Куча пожитков, оставленных вертолетом среди лужайки, сильно удивила Моксора. Там лежали: спальный мешок, ящик с консервами и печеньем, надувная лодка, кинокамера, мешок сухарей, капроновая сеть, три фотоаппарата, телогрейка, ящик с кино- и фотопленкой.
— Жить приехал? — сказал Моксор. — Шмоток много.
Мы опустились на мешок с лодкой, и я подвел невеселые итоги дня и всей прошлой недели: не вовремя загорелись леса, и Скляр подбирал в тайге сброшенных с самолета пожарников. Из-за этого вертолет пришел в Харцагу с опозданием на четыре дня.
Харцагинский лесничий Новиков, еще зимой предложивший полет на озеро-загадку и назначивший точный срок, ждал все эти четыре дня, а на пятый отчаялся и ушел в тайгу.
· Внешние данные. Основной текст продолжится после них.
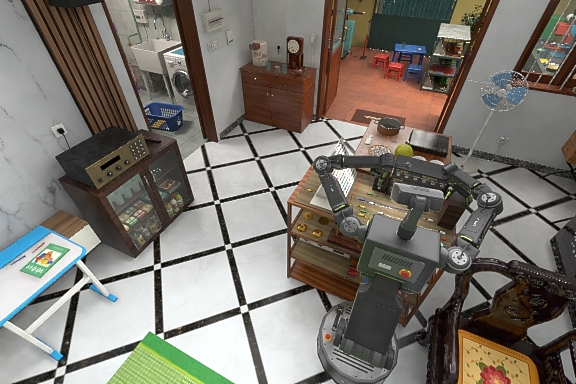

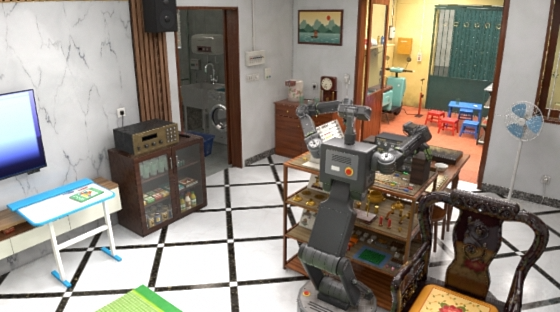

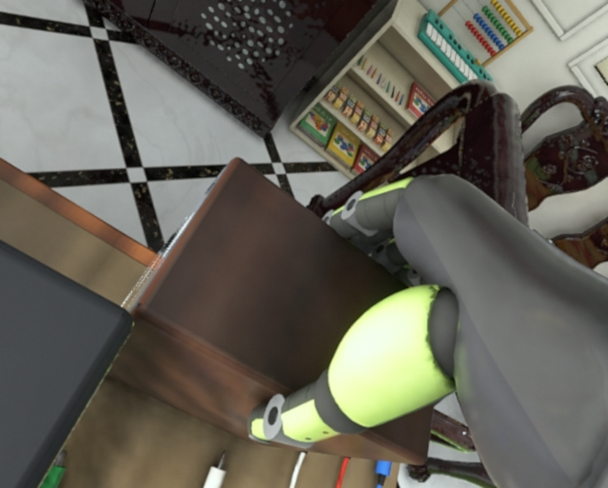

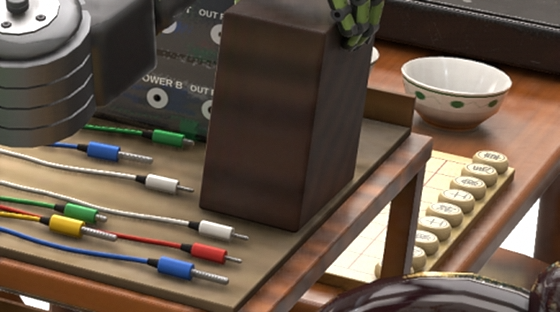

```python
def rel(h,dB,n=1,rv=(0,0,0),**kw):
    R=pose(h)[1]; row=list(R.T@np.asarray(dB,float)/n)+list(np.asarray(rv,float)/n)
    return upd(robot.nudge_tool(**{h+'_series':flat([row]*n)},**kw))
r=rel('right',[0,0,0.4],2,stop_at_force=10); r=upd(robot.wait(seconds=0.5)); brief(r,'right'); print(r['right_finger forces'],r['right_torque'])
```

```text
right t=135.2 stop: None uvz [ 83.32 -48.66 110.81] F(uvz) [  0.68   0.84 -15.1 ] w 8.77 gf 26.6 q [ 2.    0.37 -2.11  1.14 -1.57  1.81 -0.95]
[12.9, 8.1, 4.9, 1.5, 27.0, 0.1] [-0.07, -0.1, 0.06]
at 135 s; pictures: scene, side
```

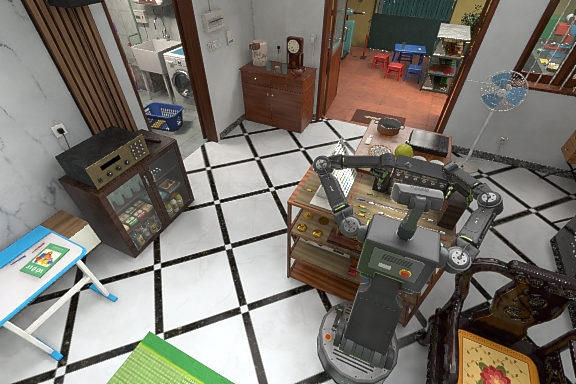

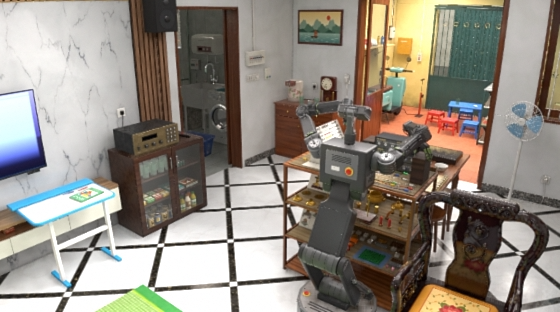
— Коня я дам, — сказал Моксор. — А проводника и тут не найдешь. Мужики разъехались: кто скот пасет, кто дальние покосы смотреть ушел.
— А ты сам ходил на Шэбэты?
— Как же! — сказал Моксор. — Двадцать четыре года тому назад, пацаном. С дядькой зверя там били.
— Вот и пойдем с тобой. Фильм снимать будем, рыб наловим.
Моксор шлепнул ладонями по своим толстым коленям и весь затрясся от хохота:
— «Форель озера Шэбэты», а? Да там сроду никакой рыбы не было. Мертвое озеро. Долон-Нур, Семь Озер наш улус называется. В гольцах вокруг улуса много мертвых озер. Зачем врать в газете?
В самую рану Моксор угодил своим хохотом. «Форель озера Шэбэты» — так была озаглавлена в газете моя заметка. Я написал ее по рассказам охотника Гриши Юколова и Новикова — лесничего из Харцаги. Но в редакцию позвонил старый геолог и стал сердито доказывать, что в Шэбэтах нет рыбы и быть не может: он сам две недели жил в гольцах Чикоконского хребта возле этого озера и хоть бы один всплеск увидел!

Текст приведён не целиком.